Joe always left the bulk of his profits in Success Co. to grow the business. He and his wife have two homes (one in Indiana worth about $1.3 million, and another in Florida worth about $1.4 million). A variety of other assets total about $850,000, including $475,000 of liquid investments.
Lenny advises Joe to structure the sale as an installment sale for tax purposes. Joe will not pay any tax on the $3.4 million capital gain until he actually gets paid by Ken.
Not satisfied, Joe goes to see his CPA, Cal, who explains the tax consequences of an installment sale. Subject to Congress changing the tax rates, the rates will rise for ordinary income (which includes the interest income Joe will receive) and capital gains. Simply put, Joe would be clobbered with federal taxes, plus Indiana would get its state income tax.
Cal explains that Ken will also encounter two problems: a tax problem and an economic one. Assume the combined state and federal income tax burden is 44 percent. Ken must earn more than $6 million, and pay nearly $1.85 million in taxes, to have the $4.2 million to pay Joe. The final blow is that the unpaid balance will always bear interest. That’s the tax problem.
The economic problem is that Ken’s personal financial statement must now show a liability of $4.2 million, destroying his personal balance sheet and making it almost impossible for Success Co. to borrow money for growth.
One strategy, an Intentionally Defective Trust (IDT), solves the problems for buyer and seller and enables Joe to keep control of Success Co. until he is paid in full. The solution that follows assumes that Joe will sell all the stock he owns (100 percent) of Success Co. to Ken. The solution is a simple two-step process:
Step 1: Do a recapitalization (just a fancy name for creating voting and non-voting stock) to create, say, 100 shares of voting stock, which Joe keeps to maintain control, and 10,000 shares of non-voting stock, which ultimately will be transferred to Ken.

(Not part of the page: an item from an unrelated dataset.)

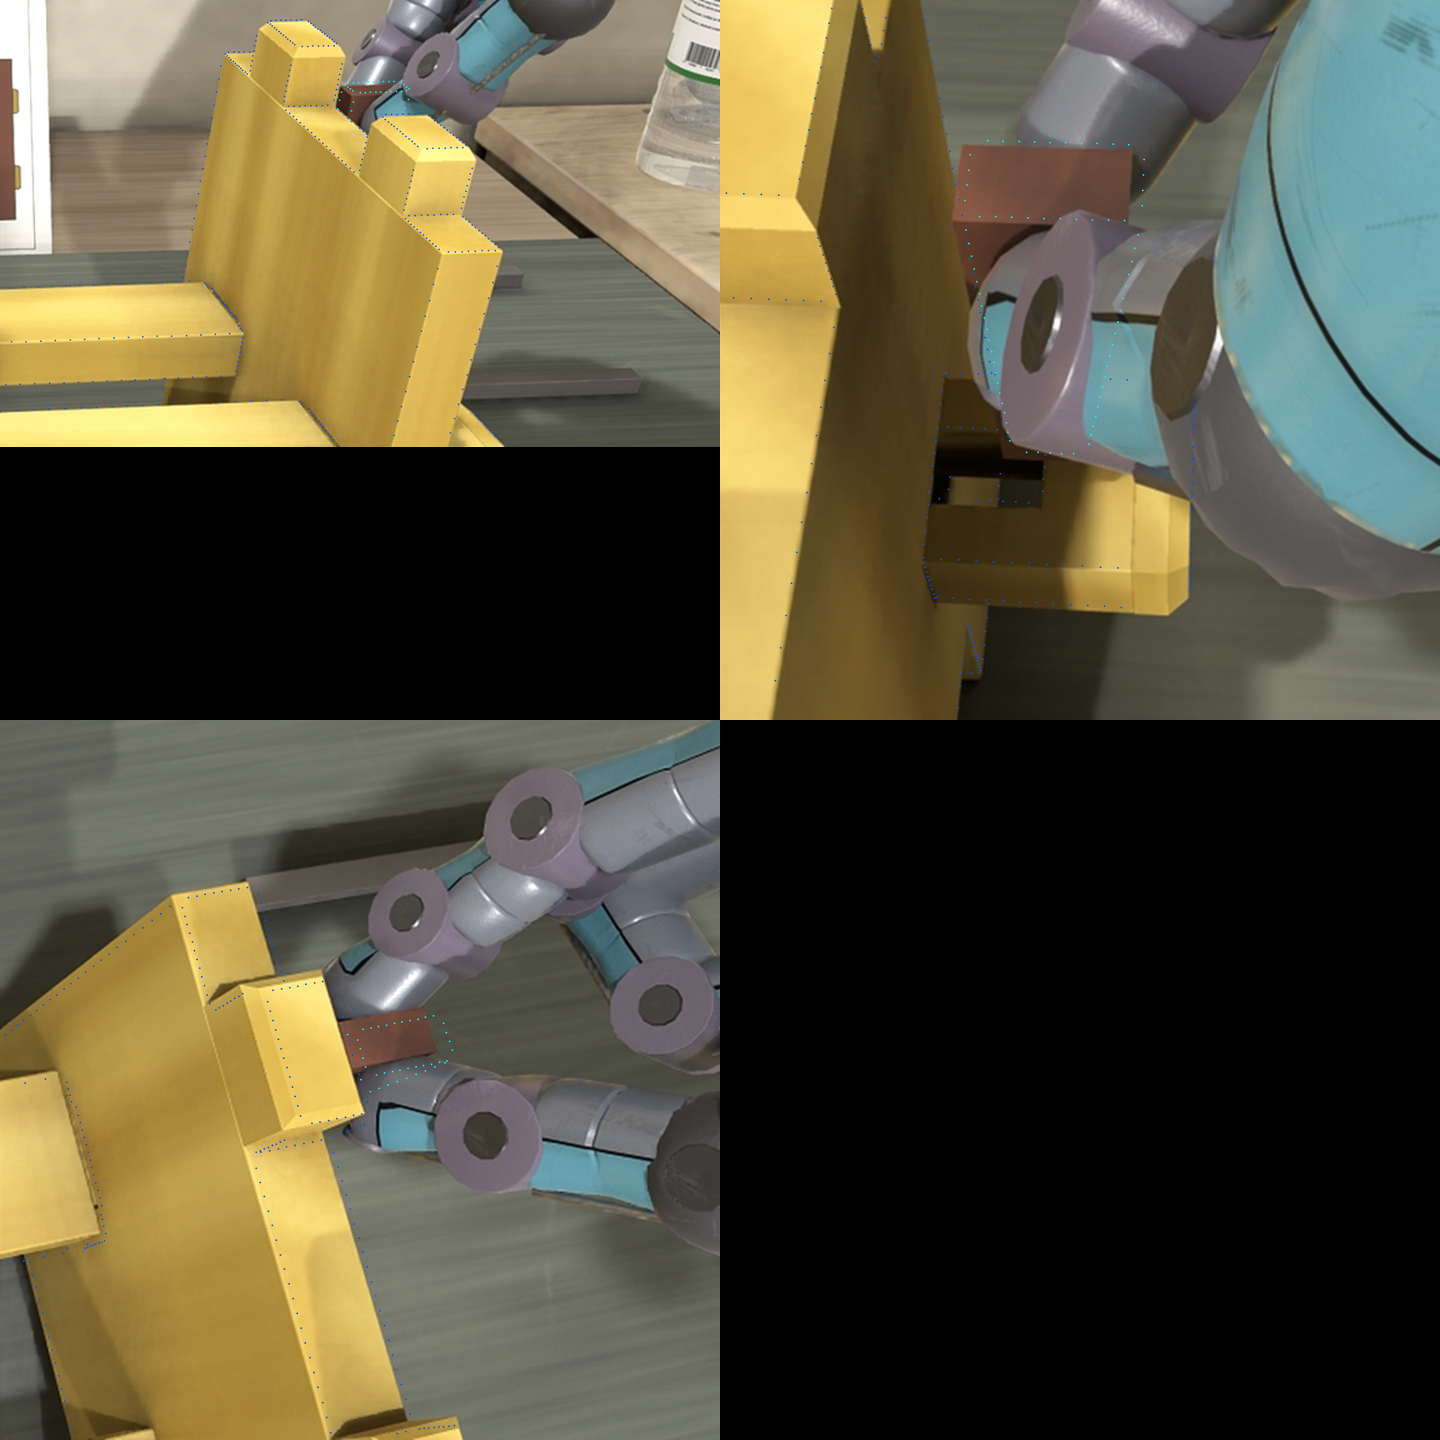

Step 2: An IDT is used to transfer the non-voting stock to Ken. Joe creates the IDT and sells all 10,000 shares of his non-voting stock to the trust for $4.2 million. The IDT now owns the non-voting stock, and Joe has a $4.2 million note receivable (payable from the IDT). The cash flow of Success Co. (which must be or become an S corporation) is used to pay off the note, plus interest.
Ken is the beneficiary of the IDT. When Joe’s note is paid off, the trustee will distribute the non-voting stock to Ken. Then, Ken buys the 100 voting shares from Joe for a nominal price (say $1,000). Ken now owns 100 percent of Success Co. In addition, the IDT can purchase insurance on Ken, so that in the event of his death, the insurance proceeds would pay any amount still due Joe.
So what is an IDT? It is the same as any other irrevocable trust, with one big difference:
The trust is not recognized for income tax purposes. The result under the Internal Revenue Code is that every penny the seller receives is tax-free—no capital gains tax on the note payments and no income tax on the interest income.
An IDT can also be used to buy out fellow stockholders, to transfer the business to your child and to transfer to more than one employee or child.
When your children are involved, an IDT offers several advantages:
• The fair market value of the non-voting stock can be discounted by about 40 percent.
• You can gift or sell all or a portion of the stock (voting and non-voting) to the IDT.
• The trustee of the IDT can be instructed to keep possession of the non-voting and the voting stock (if in the trust). This way, if your beneficiary child gets divorced, his/her spouse will have no interest in the stock.